Sign of times is treated to last

POSITIVE SIGNS: When signs National Marker Co. was shipping to customers kept getting damaged, the company started looking for a solution. The result was a scratch-resistant laminate that the company realized could also be treated to protect signs from fading and allow graffiti to be easily removed. Black. Above, owner Michael Black moves a sheet of Fatheads to a cutting machine. / PBN PHOTO/ MICHAEL SALERNO
POSITIVE SIGNS: When signs National Marker Co. was shipping to customers kept getting damaged, the company started looking for a solution. The result was a scratch-resistant laminate that the company realized could also be treated to protect signs from fading and allow graffiti to be easily removed. Black. Above, owner Michael Black moves a sheet of Fatheads to a cutting machine. / PBN PHOTO/ MICHAEL SALERNO

Michael J. Black had a problem in 2011 that no president of a sign-manufacturing company wants to have: the signs he was shipping couldn’t make it to customers without being damaged.
“When we would ship it, it was getting scratched,” said Black, owner and president of North Smithfield-based National Marker Co. “The way it left and the way the customer received it – it looked like two different products.”
NMC’s products include safety-identification items, such as signs, tags and labels, with a high-stakes need for clarity and longevity. Black’s employees started shrink wrapping all their signs, but the extra step was slowing down their process considerably.
Then NMC’s director of operations, Udo Virmalo, came across a laminator and started working on a scratch-resistant product with an outside company that Black declined to name. They decided that they wanted the product to also protect signs from fading from UV exposure, be chemical resistant and graffiti should be easily removed. Two years and more than $500,000 later, they found what they were looking for.
“It started out as graffiti-proof, and then we worked on the chemical resistance and then we built into the UV,” Black said.
Black decided to field-test the product and see if NMC could keep up with the volume before telling clients.
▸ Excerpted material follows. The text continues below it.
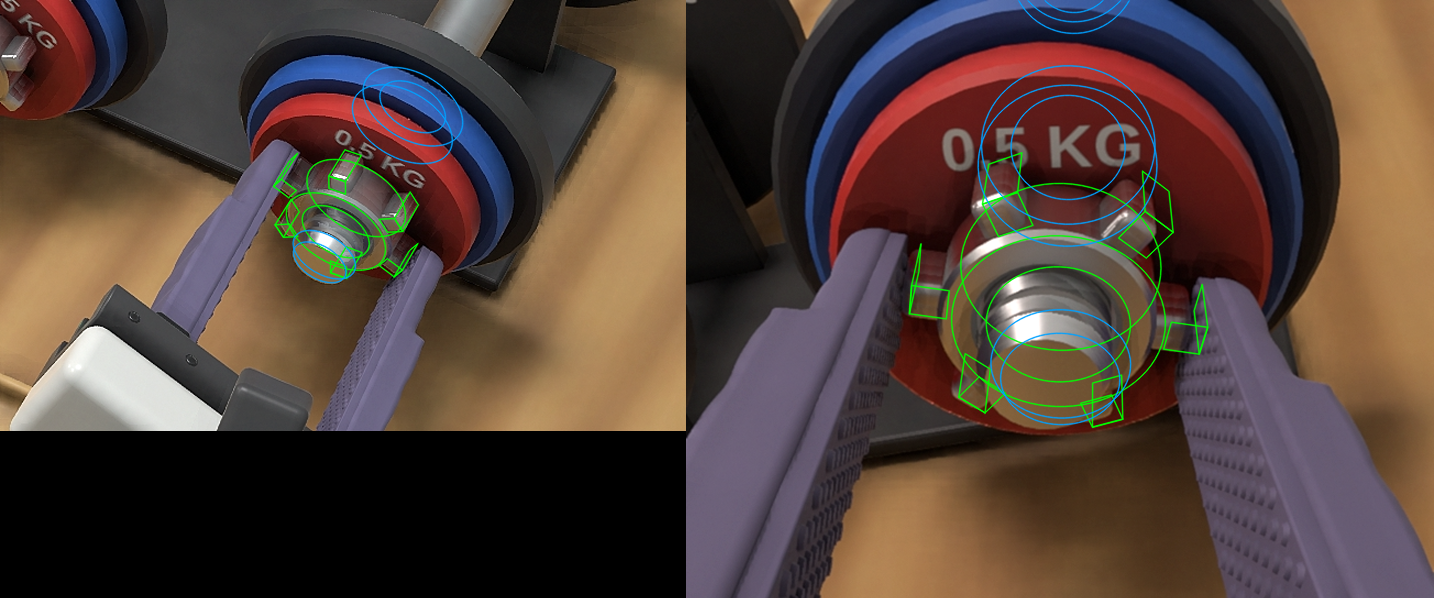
“We were literally putting it on the product for a year before we even told anybody,” he said.
In 2012, NMC officially unveiled the product, complete with a snappy new name: Sign Muscle. The company has not increased prices for treated signs, partially because Black didn’t want to increase inventory, but also because he knew he wanted every NMC sign to use it.
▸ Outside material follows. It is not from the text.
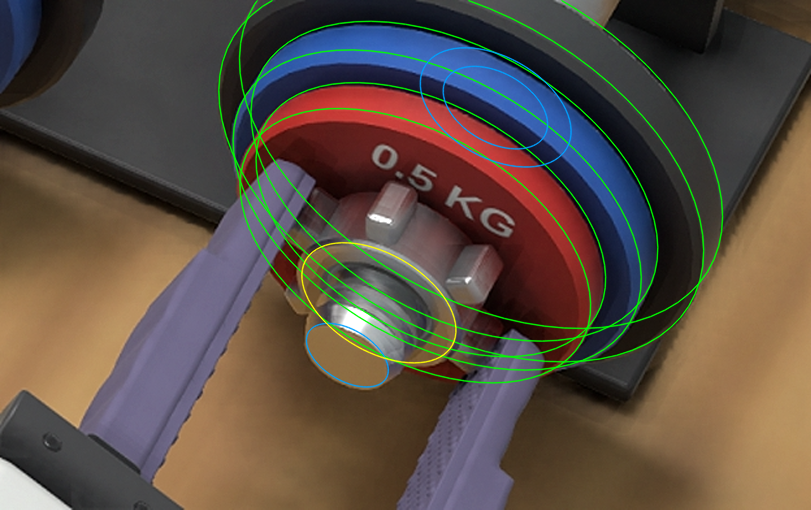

“I really wanted to … build a brand for National Marker Company that basically the sign that we sold was very different from everything else out on the market, with the same appeal of a very competitive price,” he said.
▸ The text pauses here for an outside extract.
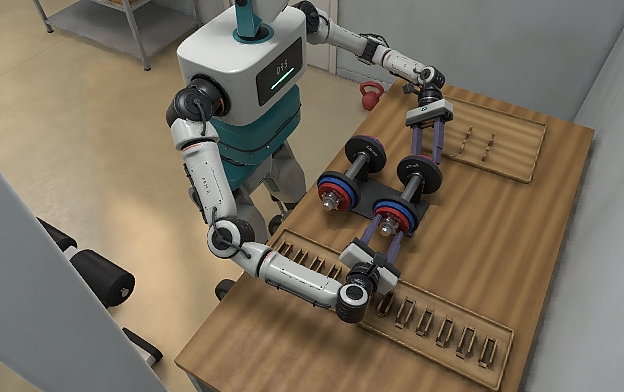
Black, who bought NMC in 2012, said revenue has increased drastically since the product’s debut.
“Since Sign Muscle, it’s been more than 20 percent each year. We almost had a 30 percent growth last year, we had (in the) high 20s this year,” he said. “In the past two years … we’re currently making twice as much product, twice as fast and we’re only doing it with a 20 percent increase in workers.” Once hardened, Sign Muscle is chemical-resistant to a whole host of substances, including paint thinner, carburetor cleaner and ammonia. Black said it is scratch- and UV-resistant. NMC ships test kits in some of its boxes that include a permanent marker and some alcohol wipes.
“They can take a permanent marker to their signage, and with just a regular alcohol wipe or with the alcohol you get from your local drug store, it takes it right off,” Black said. “There’s no secret formula.”
Black says it’s the application method that makes Sign Muscle work.
“People have called us all over the United States. ‘Can I put it on my car? Can I put it on a wall?’ ” he said. “Really, it’s the drying process that we’ve created. … It basically bakes in.”
NMC trademarked Sign Muscle in September of this year, and filed for a utility patent in June. Black expects to continue NMC’s rapid growth.
“Our goal is to double the size of the business in the next four years,” he said.
NMC has grown considerably since its 1934 inception, when it produced signs for fire extinguishers and fire escapes. It changed hands several time, including a stint as part of Cranston Print Works, owned by the Rockefellers. Black joined the company as national sales manager in 1998 after being hired by then-owner Jim Burns – a man he said was described to him as “the godfather in the safety market.” He was promoted to vice president of sales and marketing the next year, and in 2000 became president. In 2011, Black found out that NMC was up for sale, and was put under a confidentiality agreement for the proceedings.
“I was coming to work every day, looking at people in their faces, recognizing how much we had grown,” he said. “All I kept seeing was all the competition wanted to do was close the doors.”
Black decided to make an offer himself and became the company’s new owner.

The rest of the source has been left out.